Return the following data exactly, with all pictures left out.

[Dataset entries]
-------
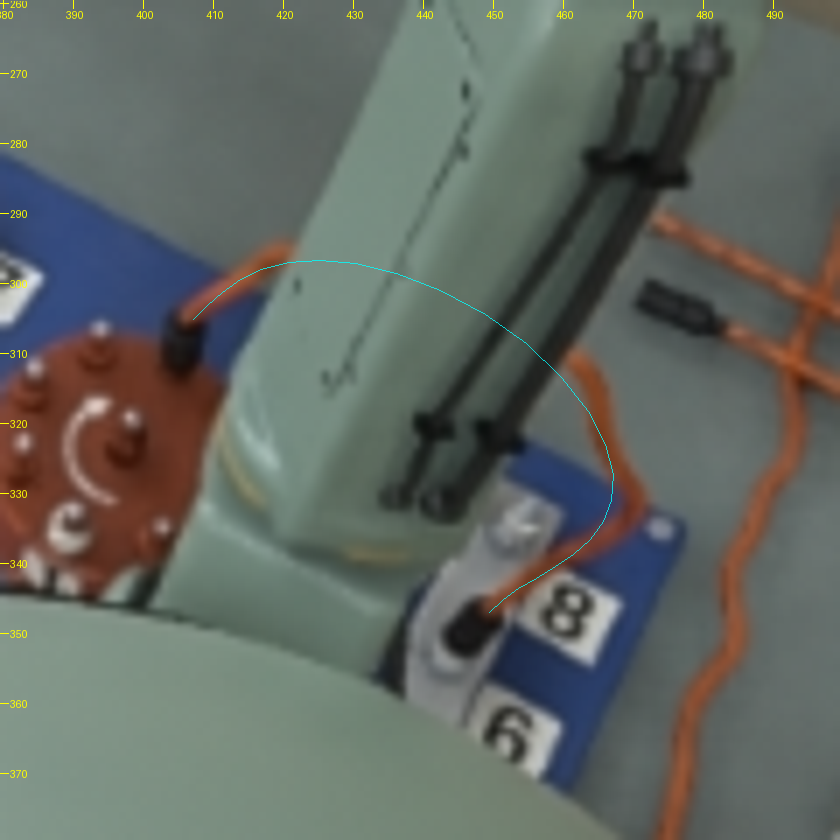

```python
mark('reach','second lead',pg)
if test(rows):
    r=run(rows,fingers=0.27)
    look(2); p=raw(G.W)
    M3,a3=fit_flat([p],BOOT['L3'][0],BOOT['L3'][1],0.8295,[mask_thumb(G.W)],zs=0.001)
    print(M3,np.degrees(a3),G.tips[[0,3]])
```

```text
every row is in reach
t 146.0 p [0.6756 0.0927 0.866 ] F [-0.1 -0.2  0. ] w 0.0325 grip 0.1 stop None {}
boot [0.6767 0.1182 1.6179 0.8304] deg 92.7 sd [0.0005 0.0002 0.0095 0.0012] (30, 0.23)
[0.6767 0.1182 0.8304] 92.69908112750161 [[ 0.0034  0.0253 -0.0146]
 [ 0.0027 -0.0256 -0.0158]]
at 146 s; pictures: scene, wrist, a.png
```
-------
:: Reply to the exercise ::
```python
mark('reach','second lead',pg)
if test(rows):
    r=run(rows,fingers=0.27)
    look(2); p=raw(G.W)
    M3,a3=fit_flat([p],BOOT['L3'][0],BOOT['L3'][1],0.8295,[mask_thumb(G.W)],zs=0.001)
    print(M3,np.degrees(a3),G.tips[[0,3]])
```

```text
every row is in reach
t 146.0 p [0.6756 0.0927 0.866 ] F [-0.1 -0.2  0. ] w 0.0325 grip 0.1 stop None {}
boot [0.6767 0.1182 1.6179 0.8304] deg 92.7 sd [0.0005 0.0002 0.0095 0.0012] (30, 0.23)
[0.6767 0.1182 0.8304] 92.69908112750161 [[ 0.0034  0.0253 -0.0146]
 [ 0.0027 -0.0256 -0.0158]]
at 146 s; pictures: scene, wrist, a.png
```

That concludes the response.